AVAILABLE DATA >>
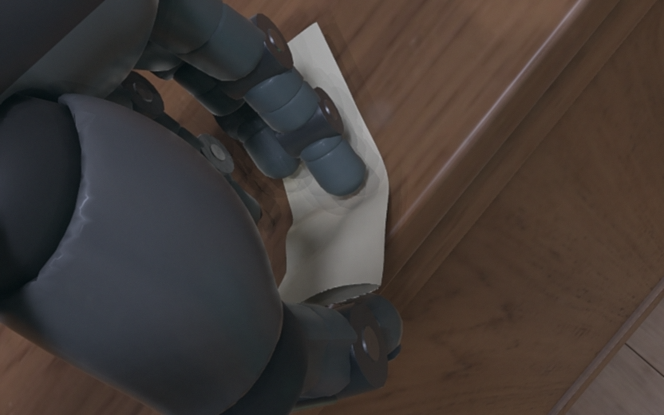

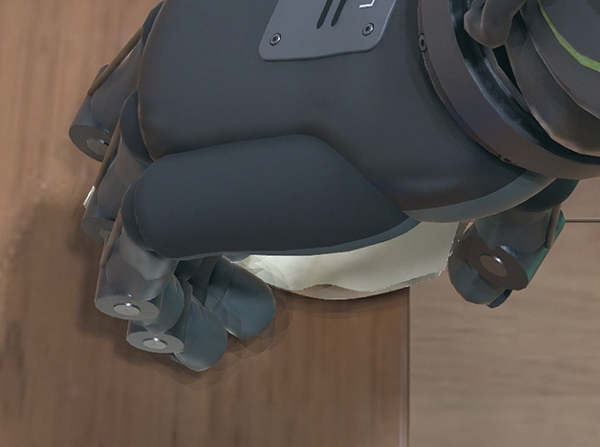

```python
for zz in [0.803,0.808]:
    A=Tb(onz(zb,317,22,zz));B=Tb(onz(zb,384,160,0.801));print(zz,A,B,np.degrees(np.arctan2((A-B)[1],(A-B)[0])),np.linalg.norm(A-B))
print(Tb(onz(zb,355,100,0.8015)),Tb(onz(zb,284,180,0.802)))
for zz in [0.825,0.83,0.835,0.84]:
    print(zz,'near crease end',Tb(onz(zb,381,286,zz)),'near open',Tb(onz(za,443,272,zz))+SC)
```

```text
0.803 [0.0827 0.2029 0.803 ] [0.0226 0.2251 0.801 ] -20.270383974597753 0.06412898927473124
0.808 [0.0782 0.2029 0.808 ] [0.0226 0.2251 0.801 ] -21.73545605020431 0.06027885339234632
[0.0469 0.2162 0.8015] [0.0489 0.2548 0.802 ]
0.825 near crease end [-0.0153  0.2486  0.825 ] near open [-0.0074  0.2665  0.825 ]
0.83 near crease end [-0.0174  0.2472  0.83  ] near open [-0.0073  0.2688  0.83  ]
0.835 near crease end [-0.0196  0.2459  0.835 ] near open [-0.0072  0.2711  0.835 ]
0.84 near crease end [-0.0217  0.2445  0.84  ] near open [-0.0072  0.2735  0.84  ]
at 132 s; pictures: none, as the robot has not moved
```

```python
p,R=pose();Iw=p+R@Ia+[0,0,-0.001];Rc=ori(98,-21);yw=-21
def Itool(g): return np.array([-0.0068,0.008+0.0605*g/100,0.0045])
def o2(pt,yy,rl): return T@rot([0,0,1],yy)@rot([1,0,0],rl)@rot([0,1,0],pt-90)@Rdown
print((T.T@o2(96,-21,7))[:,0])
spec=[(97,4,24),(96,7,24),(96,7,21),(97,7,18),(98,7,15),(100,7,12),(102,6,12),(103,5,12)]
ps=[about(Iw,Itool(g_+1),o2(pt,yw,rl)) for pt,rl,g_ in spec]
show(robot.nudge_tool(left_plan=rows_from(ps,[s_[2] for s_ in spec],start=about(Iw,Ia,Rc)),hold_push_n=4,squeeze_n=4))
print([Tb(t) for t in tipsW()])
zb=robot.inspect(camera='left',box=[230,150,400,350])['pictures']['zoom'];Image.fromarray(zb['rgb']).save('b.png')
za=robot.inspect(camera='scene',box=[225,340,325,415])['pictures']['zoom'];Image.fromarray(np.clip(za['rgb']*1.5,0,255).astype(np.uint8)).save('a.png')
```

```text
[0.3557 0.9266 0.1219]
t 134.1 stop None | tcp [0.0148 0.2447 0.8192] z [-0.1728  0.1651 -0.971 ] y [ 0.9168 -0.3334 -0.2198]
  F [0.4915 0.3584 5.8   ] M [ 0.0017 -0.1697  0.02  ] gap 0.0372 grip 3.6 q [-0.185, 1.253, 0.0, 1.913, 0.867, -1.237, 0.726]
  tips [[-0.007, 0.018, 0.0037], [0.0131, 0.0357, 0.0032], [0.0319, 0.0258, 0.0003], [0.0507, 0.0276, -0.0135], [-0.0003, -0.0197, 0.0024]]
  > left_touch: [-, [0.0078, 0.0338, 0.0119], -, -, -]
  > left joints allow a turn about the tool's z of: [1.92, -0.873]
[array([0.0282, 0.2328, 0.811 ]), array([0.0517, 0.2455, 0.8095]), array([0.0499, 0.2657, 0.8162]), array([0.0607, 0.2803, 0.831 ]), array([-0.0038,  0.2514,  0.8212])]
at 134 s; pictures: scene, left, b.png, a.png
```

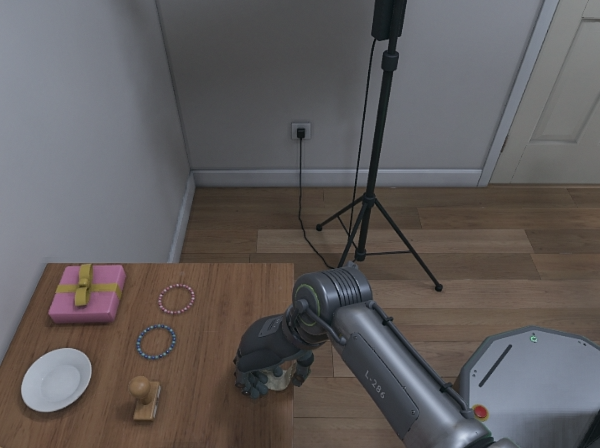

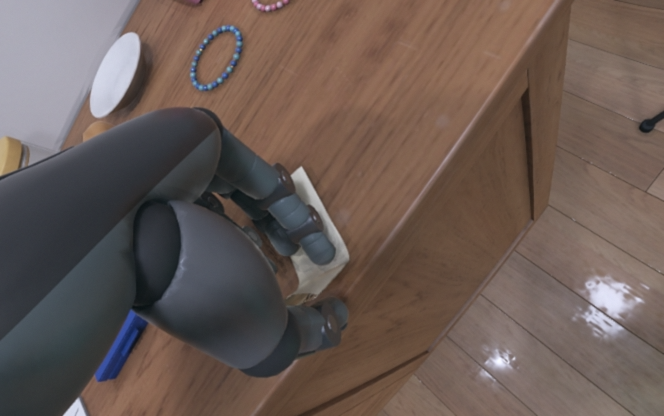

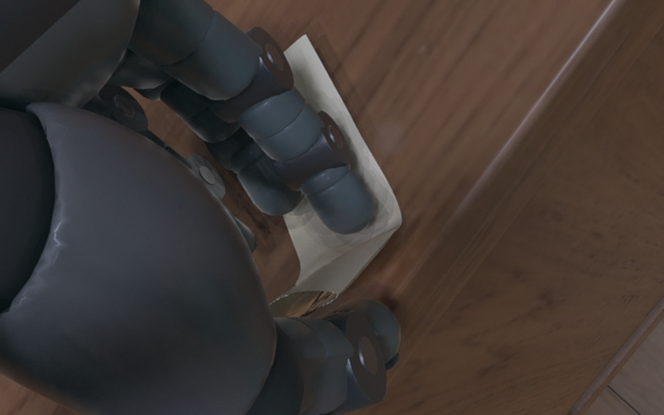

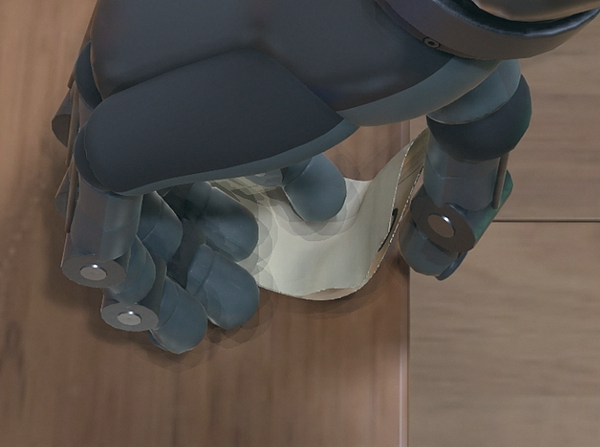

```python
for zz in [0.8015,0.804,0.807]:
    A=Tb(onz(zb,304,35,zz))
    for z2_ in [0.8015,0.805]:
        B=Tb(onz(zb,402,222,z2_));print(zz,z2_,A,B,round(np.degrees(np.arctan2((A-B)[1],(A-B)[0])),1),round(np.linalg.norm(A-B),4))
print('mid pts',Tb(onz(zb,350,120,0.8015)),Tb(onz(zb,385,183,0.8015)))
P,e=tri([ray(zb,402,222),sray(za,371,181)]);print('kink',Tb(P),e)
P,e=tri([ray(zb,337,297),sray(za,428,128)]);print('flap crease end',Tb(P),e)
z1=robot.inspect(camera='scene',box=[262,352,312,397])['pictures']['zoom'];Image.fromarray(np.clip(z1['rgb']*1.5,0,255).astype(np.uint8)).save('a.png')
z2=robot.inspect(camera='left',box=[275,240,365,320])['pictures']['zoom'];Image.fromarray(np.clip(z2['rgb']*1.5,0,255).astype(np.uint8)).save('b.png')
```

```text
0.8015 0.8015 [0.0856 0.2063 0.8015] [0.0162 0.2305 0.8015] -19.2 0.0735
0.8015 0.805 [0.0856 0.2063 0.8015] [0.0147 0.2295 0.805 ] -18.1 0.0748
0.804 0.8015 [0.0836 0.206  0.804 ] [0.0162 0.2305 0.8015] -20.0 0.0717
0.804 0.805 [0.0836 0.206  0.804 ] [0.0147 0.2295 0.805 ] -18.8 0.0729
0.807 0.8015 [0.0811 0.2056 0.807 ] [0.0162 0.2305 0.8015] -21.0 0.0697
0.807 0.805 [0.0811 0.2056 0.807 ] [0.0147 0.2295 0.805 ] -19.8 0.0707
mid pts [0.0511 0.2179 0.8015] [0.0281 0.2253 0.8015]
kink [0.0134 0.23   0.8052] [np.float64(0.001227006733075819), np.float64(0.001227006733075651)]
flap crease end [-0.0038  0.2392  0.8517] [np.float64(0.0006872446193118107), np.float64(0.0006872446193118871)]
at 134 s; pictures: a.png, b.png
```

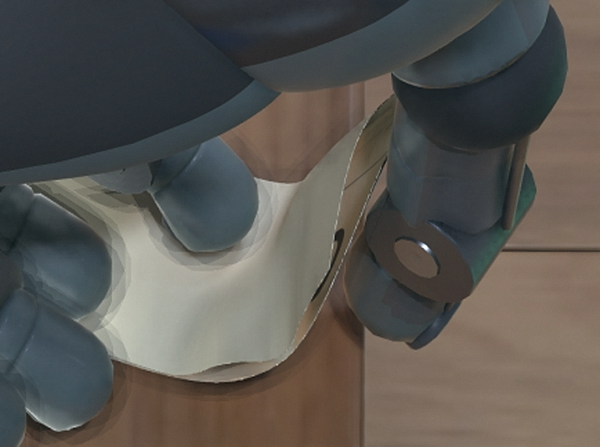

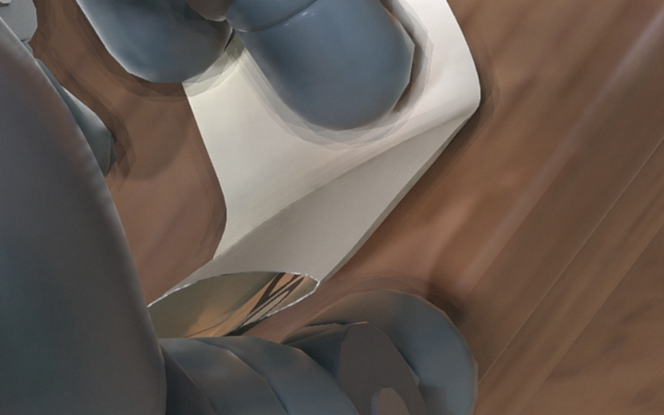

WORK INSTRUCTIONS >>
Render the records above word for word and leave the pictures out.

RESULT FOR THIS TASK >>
```python
for zz in [0.803,0.808]:
    A=Tb(onz(zb,317,22,zz));B=Tb(onz(zb,384,160,0.801));print(zz,A,B,np.degrees(np.arctan2((A-B)[1],(A-B)[0])),np.linalg.norm(A-B))
print(Tb(onz(zb,355,100,0.8015)),Tb(onz(zb,284,180,0.802)))
for zz in [0.825,0.83,0.835,0.84]:
    print(zz,'near crease end',Tb(onz(zb,381,286,zz)),'near open',Tb(onz(za,443,272,zz))+SC)
```

```text
0.803 [0.0827 0.2029 0.803 ] [0.0226 0.2251 0.801 ] -20.270383974597753 0.06412898927473124
0.808 [0.0782 0.2029 0.808 ] [0.0226 0.2251 0.801 ] -21.73545605020431 0.06027885339234632
[0.0469 0.2162 0.8015] [0.0489 0.2548 0.802 ]
0.825 near crease end [-0.0153  0.2486  0.825 ] near open [-0.0074  0.2665  0.825 ]
0.83 near crease end [-0.0174  0.2472  0.83  ] near open [-0.0073  0.2688  0.83  ]
0.835 near crease end [-0.0196  0.2459  0.835 ] near open [-0.0072  0.2711  0.835 ]
0.84 near crease end [-0.0217  0.2445  0.84  ] near open [-0.0072  0.2735  0.84  ]
at 132 s; pictures: none, as the robot has not moved
```

```python
p,R=pose();Iw=p+R@Ia+[0,0,-0.001];Rc=ori(98,-21);yw=-21
def Itool(g): return np.array([-0.0068,0.008+0.0605*g/100,0.0045])
def o2(pt,yy,rl): return T@rot([0,0,1],yy)@rot([1,0,0],rl)@rot([0,1,0],pt-90)@Rdown
print((T.T@o2(96,-21,7))[:,0])
spec=[(97,4,24),(96,7,24),(96,7,21),(97,7,18),(98,7,15),(100,7,12),(102,6,12),(103,5,12)]
ps=[about(Iw,Itool(g_+1),o2(pt,yw,rl)) for pt,rl,g_ in spec]
show(robot.nudge_tool(left_plan=rows_from(ps,[s_[2] for s_ in spec],start=about(Iw,Ia,Rc)),hold_push_n=4,squeeze_n=4))
print([Tb(t) for t in tipsW()])
zb=robot.inspect(camera='left',box=[230,150,400,350])['pictures']['zoom'];Image.fromarray(zb['rgb']).save('b.png')
za=robot.inspect(camera='scene',box=[225,340,325,415])['pictures']['zoom'];Image.fromarray(np.clip(za['rgb']*1.5,0,255).astype(np.uint8)).save('a.png')
```

```text
[0.3557 0.9266 0.1219]
t 134.1 stop None | tcp [0.0148 0.2447 0.8192] z [-0.1728  0.1651 -0.971 ] y [ 0.9168 -0.3334 -0.2198]
  F [0.4915 0.3584 5.8   ] M [ 0.0017 -0.1697  0.02  ] gap 0.0372 grip 3.6 q [-0.185, 1.253, 0.0, 1.913, 0.867, -1.237, 0.726]
  tips [[-0.007, 0.018, 0.0037], [0.0131, 0.0357, 0.0032], [0.0319, 0.0258, 0.0003], [0.0507, 0.0276, -0.0135], [-0.0003, -0.0197, 0.0024]]
  > left_touch: [-, [0.0078, 0.0338, 0.0119], -, -, -]
  > left joints allow a turn about the tool's z of: [1.92, -0.873]
[array([0.0282, 0.2328, 0.811 ]), array([0.0517, 0.2455, 0.8095]), array([0.0499, 0.2657, 0.8162]), array([0.0607, 0.2803, 0.831 ]), array([-0.0038,  0.2514,  0.8212])]
at 134 s; pictures: scene, left, b.png, a.png
```





```python
for zz in [0.8015,0.804,0.807]:
    A=Tb(onz(zb,304,35,zz))
    for z2_ in [0.8015,0.805]:
        B=Tb(onz(zb,402,222,z2_));print(zz,z2_,A,B,round(np.degrees(np.arctan2((A-B)[1],(A-B)[0])),1),round(np.linalg.norm(A-B),4))
print('mid pts',Tb(onz(zb,350,120,0.8015)),Tb(onz(zb,385,183,0.8015)))
P,e=tri([ray(zb,402,222),sray(za,371,181)]);print('kink',Tb(P),e)
P,e=tri([ray(zb,337,297),sray(za,428,128)]);print('flap crease end',Tb(P),e)
z1=robot.inspect(camera='scene',box=[262,352,312,397])['pictures']['zoom'];Image.fromarray(np.clip(z1['rgb']*1.5,0,255).astype(np.uint8)).save('a.png')
z2=robot.inspect(camera='left',box=[275,240,365,320])['pictures']['zoom'];Image.fromarray(np.clip(z2['rgb']*1.5,0,255).astype(np.uint8)).save('b.png')
```

```text
0.8015 0.8015 [0.0856 0.2063 0.8015] [0.0162 0.2305 0.8015] -19.2 0.0735
0.8015 0.805 [0.0856 0.2063 0.8015] [0.0147 0.2295 0.805 ] -18.1 0.0748
0.804 0.8015 [0.0836 0.206  0.804 ] [0.0162 0.2305 0.8015] -20.0 0.0717
0.804 0.805 [0.0836 0.206  0.804 ] [0.0147 0.2295 0.805 ] -18.8 0.0729
0.807 0.8015 [0.0811 0.2056 0.807 ] [0.0162 0.2305 0.8015] -21.0 0.0697
0.807 0.805 [0.0811 0.2056 0.807 ] [0.0147 0.2295 0.805 ] -19.8 0.0707
mid pts [0.0511 0.2179 0.8015] [0.0281 0.2253 0.8015]
kink [0.0134 0.23   0.8052] [np.float64(0.001227006733075819), np.float64(0.001227006733075651)]
flap crease end [-0.0038  0.2392  0.8517] [np.float64(0.0006872446193118107), np.float64(0.0006872446193118871)]
at 134 s; pictures: a.png, b.png
```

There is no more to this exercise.